En Australie, une étude s’est intéressée aux mécanismes de riposte graduée déployés dans différents pays. Elle conclut sur l’inefficacité du dispositif, expliquant que le lien causal entre la riposte graduée et la baisse du piratage n’est pas démontré. En France, le dispositif est appelé à évoluer et un nouvel arsenal anti-piratage est en préparation... preuve de cette impuissance ?
En France et dans d’autres pays du monde, la lutte contre le téléchargement illicite sur les réseaux P2P a abouti à la mise en place d’une nouvelle stratégie : la riposte graduée. Dans les grandes lignes, celle-ci consiste à envoyer des mises en garde de plus en plus fortes à l’internaute suspecté de piratage à chaque fois que son adresse IP est détectée en train d’échanger une œuvre protégée. (...)
Le dispositif est controversé. De multiples critiques lui sont adressées, à commencer par celle sur la responsabilité du fait d’autrui : n’ayant pas la possibilité de savoir exactement qui a téléchargé tel ou tel fichier, les concepteurs de la loi Hadopi ont élaboré un nouveau délit qui oblige le propriétaire d’un abonnement Internet à sécuriser son accès et assumer pour les autres lorsque ceux-ci piratent.
Sept pays appliquent la riposte graduée
Ces failles, mises en évidence lors des débats parlementaires, n’ont pas convaincu le législateur, le gouvernement et les ayants droit de renoncer.

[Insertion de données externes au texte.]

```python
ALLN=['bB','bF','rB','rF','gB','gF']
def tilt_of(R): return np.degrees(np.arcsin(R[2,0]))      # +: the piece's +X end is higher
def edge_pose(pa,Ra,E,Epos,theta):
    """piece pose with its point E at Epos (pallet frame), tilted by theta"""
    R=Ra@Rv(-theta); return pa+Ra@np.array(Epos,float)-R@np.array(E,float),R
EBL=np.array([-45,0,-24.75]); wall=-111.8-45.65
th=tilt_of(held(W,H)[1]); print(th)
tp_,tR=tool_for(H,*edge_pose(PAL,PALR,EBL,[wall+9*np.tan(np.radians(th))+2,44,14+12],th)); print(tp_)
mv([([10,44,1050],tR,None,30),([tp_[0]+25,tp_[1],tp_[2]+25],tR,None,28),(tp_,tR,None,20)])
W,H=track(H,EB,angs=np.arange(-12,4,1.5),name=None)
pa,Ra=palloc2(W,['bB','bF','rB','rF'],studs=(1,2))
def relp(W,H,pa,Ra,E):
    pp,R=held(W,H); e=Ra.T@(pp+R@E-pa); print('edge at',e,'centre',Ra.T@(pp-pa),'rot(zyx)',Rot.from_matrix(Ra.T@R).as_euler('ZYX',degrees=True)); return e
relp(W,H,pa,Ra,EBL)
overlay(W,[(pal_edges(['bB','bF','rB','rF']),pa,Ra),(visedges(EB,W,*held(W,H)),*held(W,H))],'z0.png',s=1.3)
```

Active depuis 2010 dans l’Hexagone, la riposte graduée a depuis été exportée. On retrouve des mécanismes similaires, quoique adaptés à la situation locale, en Corée du Sud, en Irlande, en Nouvelle-Zélande, au Royaume-Uni, à Taïwan et aux USA. (...)
Mais le bilan de la riposte graduée est discuté. Outre le fait que le dispositif n’a abouti qu’à un seul abonné condamné, dont la peine de suspension de l’accès à Internet pour quinze jours ne sera pas appliquée, il n’est pas démontré sur le plan de l’offre légale que la Hadopi a poussé effectivement les internautes à revoir leur attitude et à se ruer sur les plateformes légales de contenus. (...)
Outre le prochain transfert au CSA des compétences de la Haute Autorité, l’actuelle présidente de la Commission de protection des droits (CPD) de l’Hadopi a été chargée de proposer d’ici janvier un nouvel arsenal législatif et contractuel qui permettrait de s’assurer de la mise hors service des sites de streaming et de téléchargement direct, avec la complicité forcée des intermédiaires techniques et financiers.
Or, ces réflexions révèlent dans le même temps l’impuissance de la Hadopi à peser sur le piratage en ligne. Même à supposer que les internautes délaissent effectivement les plateformes d’échange en P2P, ces derniers ne se dirigent pas tous vers l’offre légale. Pour une partie d’entre eux, la suite passe par un VPN, des trackers privés, du téléchargement direct ou de la diffusion en streaming.